Autre objectif complémentaire recherché par l’administration Biden, laver la honte du retrait de Kaboul, de l’abandon des Kurdes en Irak et en Syrie et plus généralement la tache que constituent les années Trump dans la communauté internationale (Bernard-Henri Levy sur LCI).

Pour ce qui est de l’aide militaire, les Etats-Unis sont loin devant toutes les autres nations. « Avec un budget de défense de 800 milliards de dollars, ils sont à part », expliquait le général Palomeros, ancien chef d’état-major de l’Armée de l’air et commandant allié Transformation au sein de l’OTAN (L’invité de la matinale de Radio Classique du 5 mai). « Ils ont mis le paquet et on ne peut que s’en satisfaire ».  

Les Ukrainiens peuvent-ils gagner la guerre ? Personne ne le sait vraiment mais une chose est sûre : que les Russes ne puissent pas la gagner montre à la face du monde qu’ils l’ont perdu. Beaucoup de politiques et d’analystes réclament à juste titre de maintenir un canal diplomatique actif en parallèle aux opérations militaires. Mais n’est-on pas en meilleure posture pour négocier lorsqu’on a un avantage sur le terrain ?  « Il faut forcer Poutine à négocier en lui montrant qu’il ne peut pas gagner » résume le général Palomeros. Et pour cela, il faut continuer à aider militairement les Ukrainiens.

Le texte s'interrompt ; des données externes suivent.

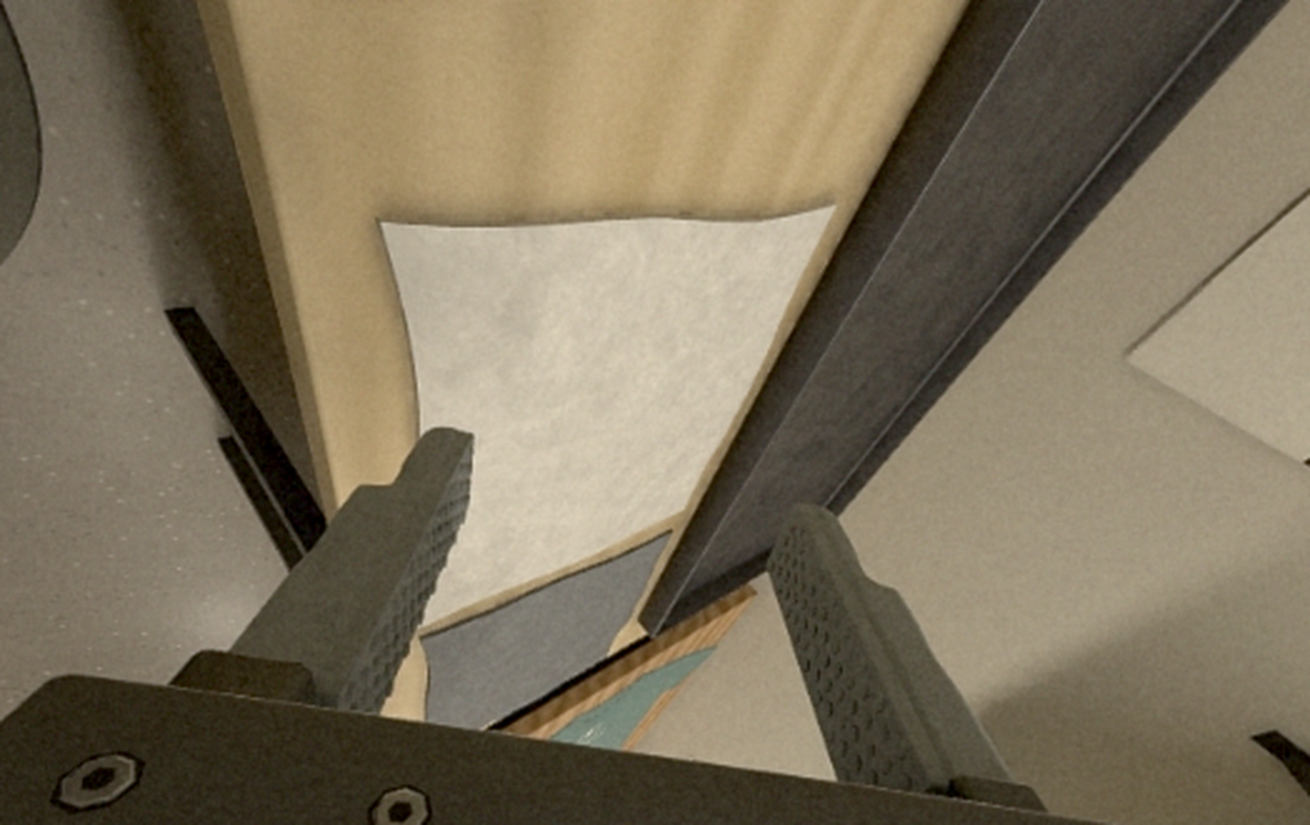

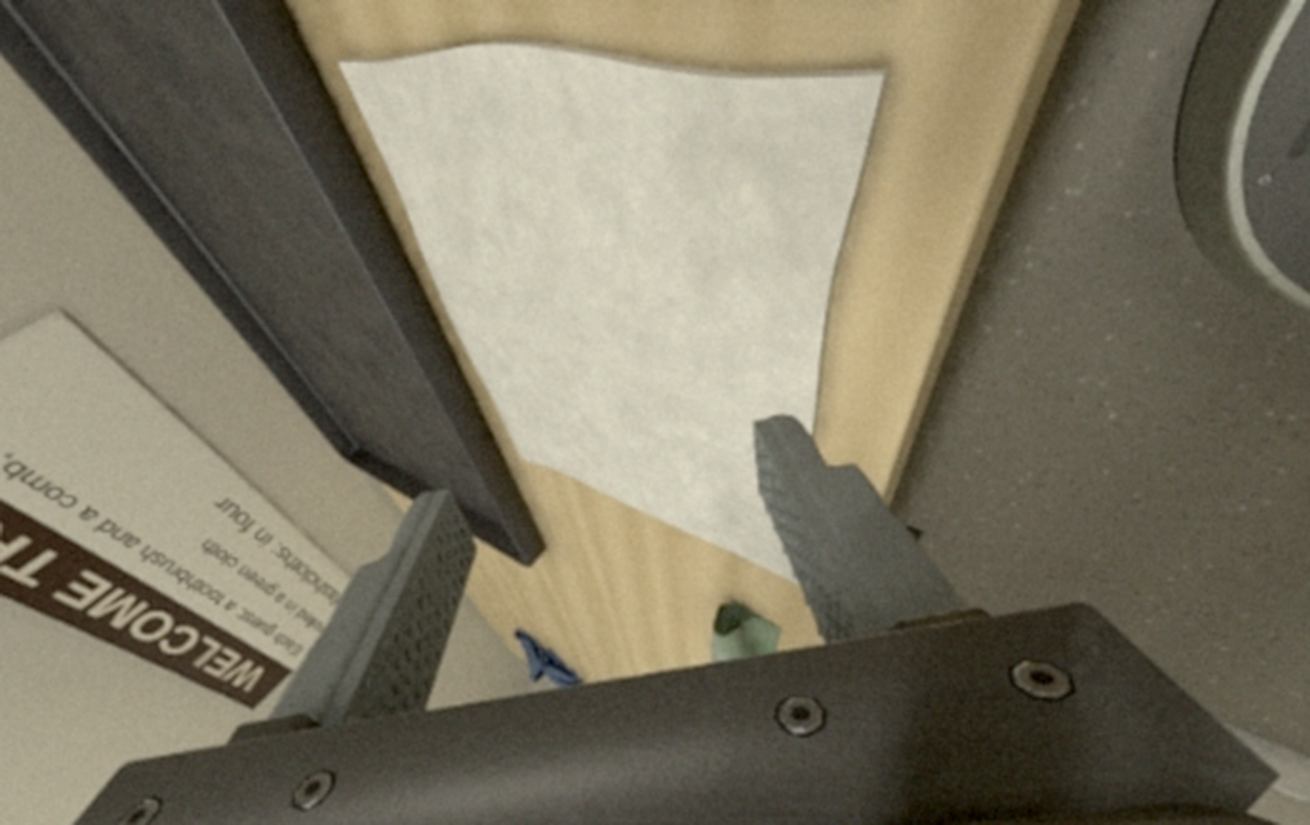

Jusqu’où faut-il aller afin de ne pas passer du statut de soutien à celui de cobelligérant ou de belligérant et ainsi déclencher la 3e guerre mondiale ? On peut avancer la règle simple que l’envoi de troupes sur le terrain est la ligne rouge. Il y aurait aussi une autre manière de le définir : Un pays est belligérant dans ce conflit lorsque Vladimir Poutine le décide, puisque ce dernier ne s’appuie sur aucune référence juridique. N’est-ce pas là une discussion comparable à celle de définir les armes offensives ou défensives ou le sexe des anges ? Vladimir Poutine n’a-t-il pas les cartes en main : il lui suffirait d’engager une simple incursion dans un pays de l’OTAN pour déclencher l’article 5.

Maintenant, quel devrait être l’objectif raisonnable de ce conflit sur lequel les deux partis pourraient négocier : que les Russes se retirent de l’Ukraine et reviennent à la situation d’avant le 24 février, et pourquoi avant la prise de la Crimée. Mais est-ce réaliste ? On peut en douter. Et les pays qui soutiennent l’Ukraine ne seront-ils pas tenter de pousser l’Ukraine à négocier un objectif beaucoup ambitieux en échange d’une paix aussi instable et mal définie soit-elle ? Un compromis qui s’apparente à de la compromission. On aura peut-être une première réponse lors de la visioconférence des dirigeants du G7 dimanche 8 mai avec la participation exceptionnelle de Volodymyr Zelensky[2].


[1] A la proposition de l’exfiltrer d’Ukraine, Volodymyr Zelensky avait répondu à Joe Biden qu’il n’avait pas besoin d’un taxi mais d’armes

[2] Rappelons que le G7 était devenu le G8 en 1997 en s’élargissant à la Russie et redevenu le G7 après l’annexion de la Crimée en 2014. La Russie s’en est définitivement retirée en 2017.